Une fois que l’étape de la grossesse est passée, c’est le même schéma qui s’opère. Il est attendu des femmes qu’elles récupèrent leur silhouette rapidement (régimes, sport, diététicien…). Qu’elles soient heureuses, rayonnantes et enthousiastes face à la maternité. Qu’elles reprennent le travail rapidement. On sait que le coût d’une crèche peut empêcher une femme de reprendre un emploi au bénéfice de garder son enfant seule. Dans le cadre des familles monoparentales, il est fréquent qu’une femme se trouve dans l’impossibilité de reprendre un emploi pour un conflit horaire avec leur emploi.

Des pistes pour agir

Diminuer les coûts liés à une grossesse peut être important pour de nombreuses personnes, surtout si elles font face à des contraintes budgétaires. Voici quelques idées pour réduire les coûts associés à une grossesse :

Posséder une assurance santé appropriée: comparer les polices d’assurance pour trouver la plus abordable et adaptée aux besoins spécifiques de la femme, de la famille.

Effectuer un suivi prénatal régulier: réduire les coûts à long terme en surveillant la grossesse afin d’identifier les problèmes de santé de manière précoce.

Planifier : créer un budget pour anticiper les dépenses liées à la grossesse et à l’arrivée du bébé.

Réutiliser : favoriser la seconde main (les sites web de vente d’occasion, les friperies pour enfants et les groupes de parents sur les réseaux sociaux sont de bonnes sources), partager ou échanger des articles avec d’autres parents/amis/membres de la famille, opter pour des vêtements que l’on possède déjà et qui s’adaptent à la taille du ventre, demander du matériel de puériculture à des organismes locaux d’aide sociale.

Éviter la surconsommation: réfléchir à ce dont on a réellement besoin tant au niveau matériel que médical afin de ne pas acheter des articles inutiles ou cumulés des examens médicaux parfois inutiles.
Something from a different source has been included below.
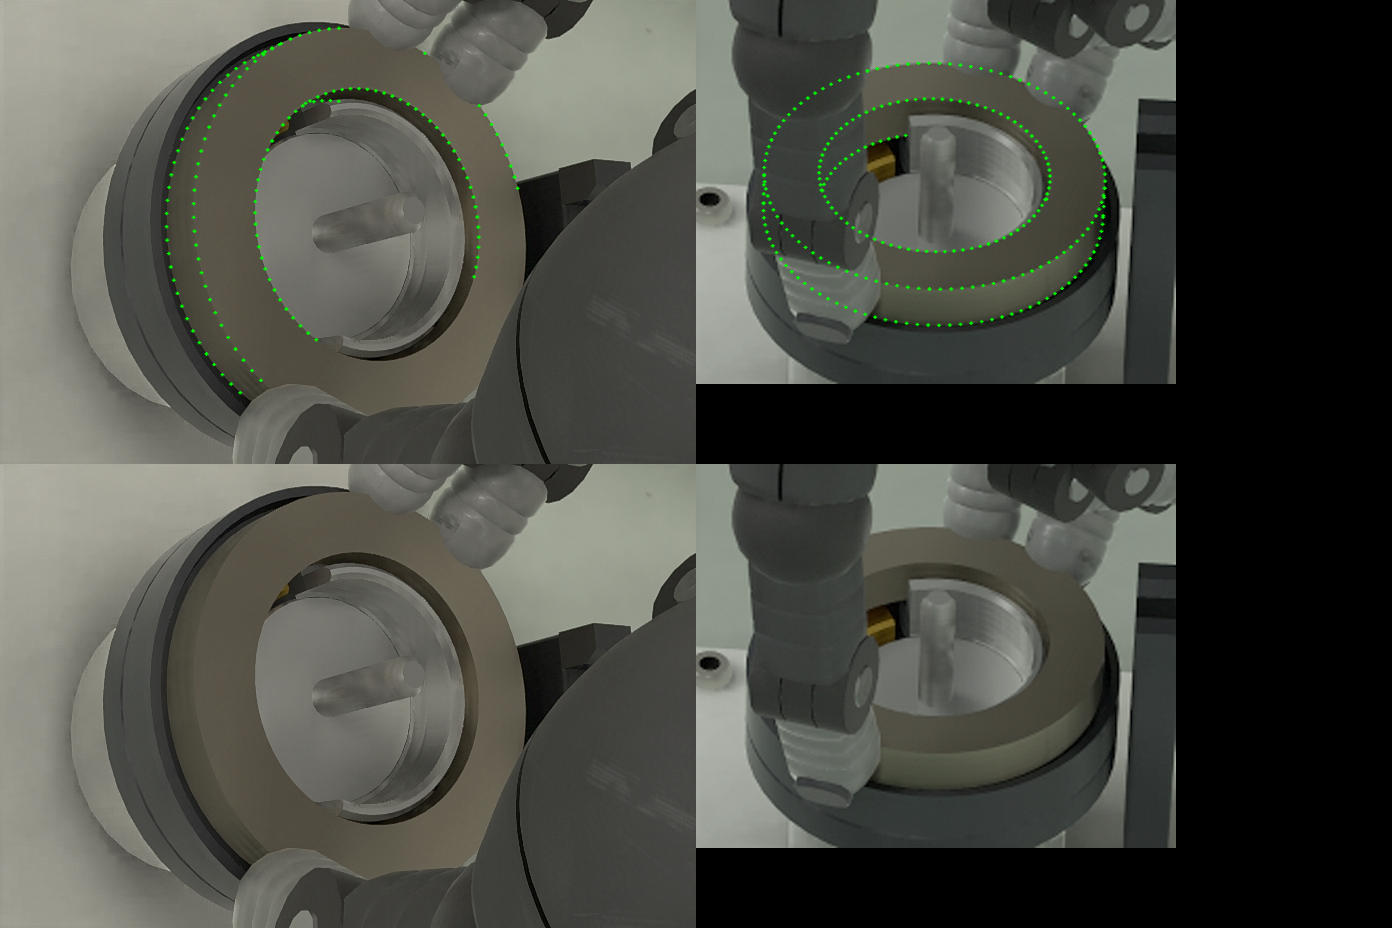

Préparer l’accouchement: rechercher des cours gratuits ou à faible coût via les mutuelles, les hôpitaux, les vidéos gratuites sur YouTube. À noter que certaines ASBL offrent un soutien médical et émotionnel aux femmes via des programmes de maternité à faible coût.

Quelques autres alternatives économiques : utilisation de couches lavables, allaitement, réalisation de DIY (produits de soin pour bébé, vêtements, jeux…), repas faits maison, achats en gros, etc.